Yeah and it was just wierd! If the Star is the one i think it is its very very good about a group of Soviet snipers behind the lines then its a cracker.
 
#18
Suddick said:
I suppose I'm wondering if it was accurate. After all, we have all heard Sean Connery's 'Oirish' accent etc. I find UK/USA films sometimes get this so wrong it detracts from the film itself.

I remember reading something about Stalin having a strong Caucasian accent and being mocked for it (behind his back). However, to me, it doesn't sound any different to Putin for example. Not being a Russian speaker and not having spent any time there, I wondered if film makers have a sort of Russian RP that actors use or whether, like 'The Way Ahead' regional accents were used to show that it was the whole nation that was at war.

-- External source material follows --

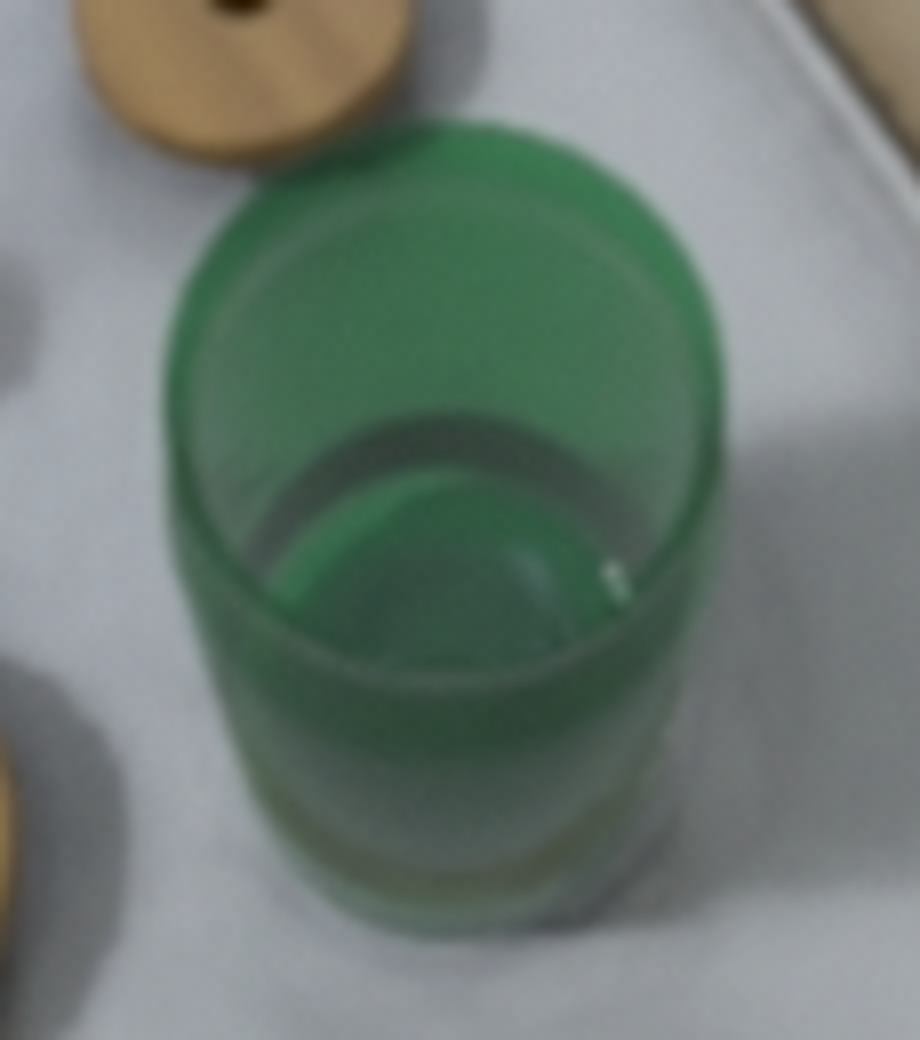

Lewis and Jack D seem to be saying that the troops were Siberian. That would answer the point about whether the accents were all the same. However, it begs the question whether the accent was Siberian.

.
USSR was a multiethnic country (more then 100 nations), hence lots of accents. The strongest ones -- Caucasian (Georgian, Azerbaijani, Armenian, etc.) and Central-Asian. As for Siberian accents, they do tend to overuse the sound "o" and shorten certain vowels, other then that it's not much different from central Russia. One of my aunties live in Novosibirsk and I can't say that her accent draws my attention.
 
#19
Ooops!!!!....... :oops:

"My Bad" as they say......

Canny bleev I posted that on arrse by mistake - nuthn embarassing just blew my "cover"....

PM to Chief Joseph on the subject of Don Malarkey's book. If he hasn't read the post I'm sure everybody that did will be able to tell him what it said.

Time to change Corps AND not read/reply on ARRSE when on vodka therapy

:D
 
#20
the "a" is pronounced long and takes the stress, a better transliteration would be:

mu-jaa-hid-een.

It is from the same root as Ji-haad, as mentioned previously.